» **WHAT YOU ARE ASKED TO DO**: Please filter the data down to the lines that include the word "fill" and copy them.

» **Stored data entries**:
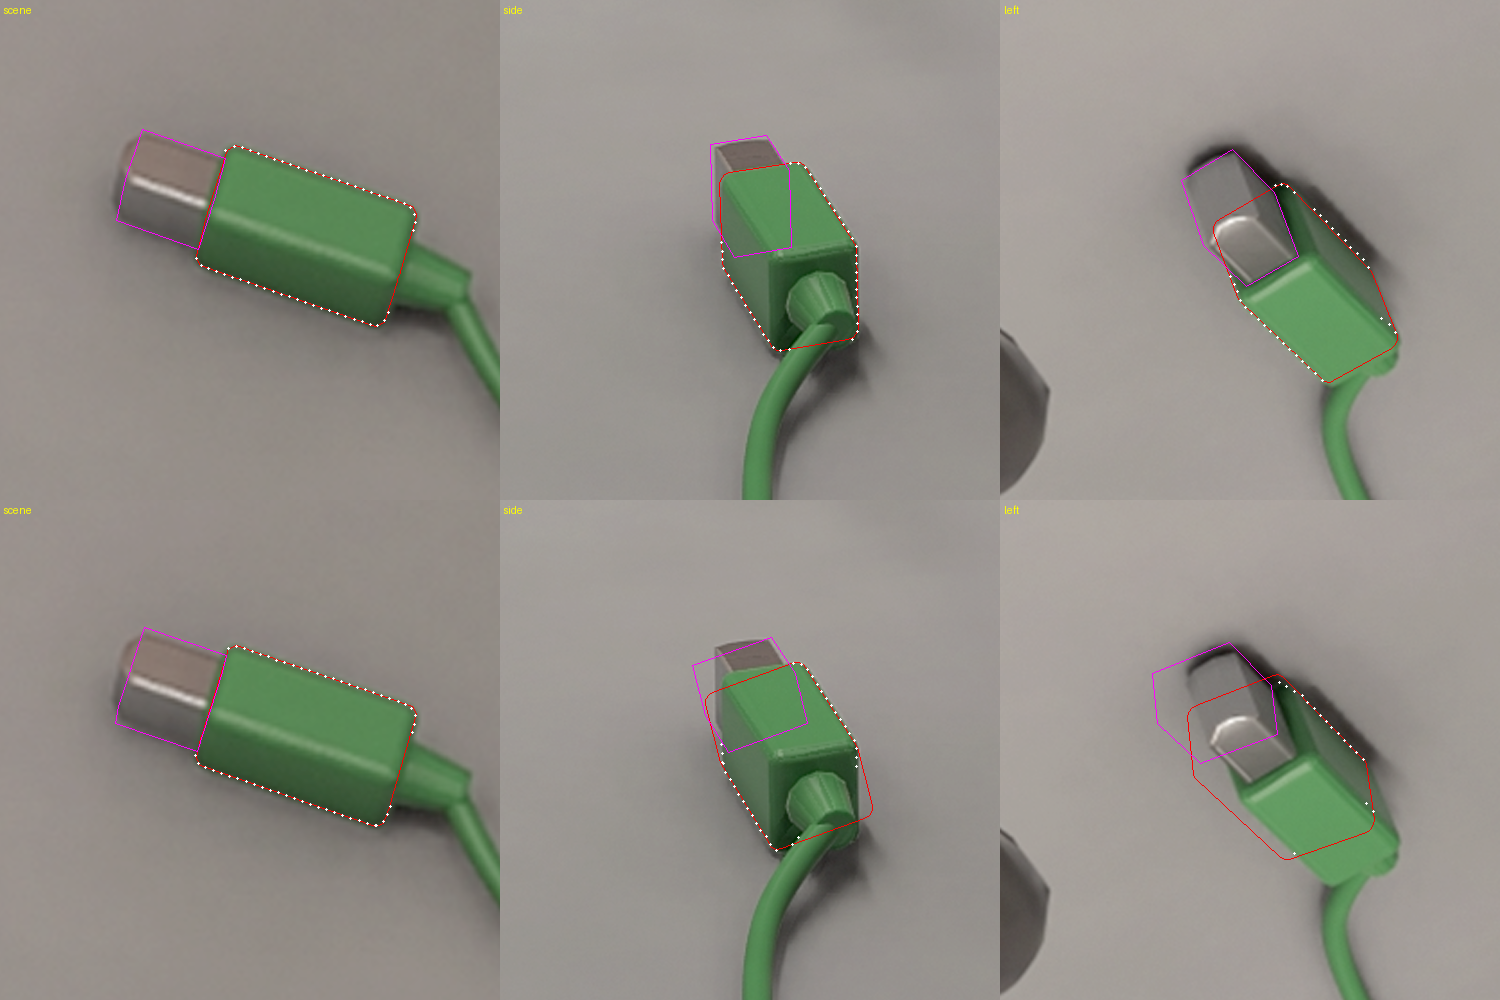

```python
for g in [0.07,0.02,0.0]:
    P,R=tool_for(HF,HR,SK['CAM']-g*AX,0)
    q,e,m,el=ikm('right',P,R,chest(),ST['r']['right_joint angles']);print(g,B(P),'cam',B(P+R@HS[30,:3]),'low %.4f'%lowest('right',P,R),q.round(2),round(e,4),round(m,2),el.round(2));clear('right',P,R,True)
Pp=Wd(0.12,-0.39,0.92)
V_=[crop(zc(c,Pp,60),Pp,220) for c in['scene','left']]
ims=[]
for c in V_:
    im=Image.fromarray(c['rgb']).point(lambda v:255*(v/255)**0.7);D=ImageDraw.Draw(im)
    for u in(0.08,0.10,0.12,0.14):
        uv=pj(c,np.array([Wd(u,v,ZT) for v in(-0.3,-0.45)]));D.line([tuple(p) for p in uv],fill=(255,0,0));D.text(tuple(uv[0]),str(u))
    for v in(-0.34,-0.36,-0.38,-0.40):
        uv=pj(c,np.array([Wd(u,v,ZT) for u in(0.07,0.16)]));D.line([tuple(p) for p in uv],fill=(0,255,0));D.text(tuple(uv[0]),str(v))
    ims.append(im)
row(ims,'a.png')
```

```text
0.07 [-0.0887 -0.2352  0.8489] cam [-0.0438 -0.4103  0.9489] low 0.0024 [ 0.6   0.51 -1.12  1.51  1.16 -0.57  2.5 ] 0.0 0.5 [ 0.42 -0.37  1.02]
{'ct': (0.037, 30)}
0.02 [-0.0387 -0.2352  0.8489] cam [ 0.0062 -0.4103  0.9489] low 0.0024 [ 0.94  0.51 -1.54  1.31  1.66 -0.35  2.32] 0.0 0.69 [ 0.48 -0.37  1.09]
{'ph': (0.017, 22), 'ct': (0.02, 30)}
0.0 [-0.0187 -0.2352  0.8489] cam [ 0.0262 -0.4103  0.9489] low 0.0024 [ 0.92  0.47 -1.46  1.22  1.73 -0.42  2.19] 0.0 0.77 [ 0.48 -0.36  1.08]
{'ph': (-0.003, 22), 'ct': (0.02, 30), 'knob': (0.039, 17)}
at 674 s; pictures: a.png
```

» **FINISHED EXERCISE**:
        uv=pj(c,np.array([Wd(u,v,ZT) for v in(-0.3,-0.45)]));D.line([tuple(p) for p in uv],fill=(255,0,0));D.text(tuple(uv[0]),str(u))
        uv=pj(c,np.array([Wd(u,v,ZT) for u in(0.07,0.16)]));D.line([tuple(p) for p in uv],fill=(0,255,0));D.text(tuple(uv[0]),str(v))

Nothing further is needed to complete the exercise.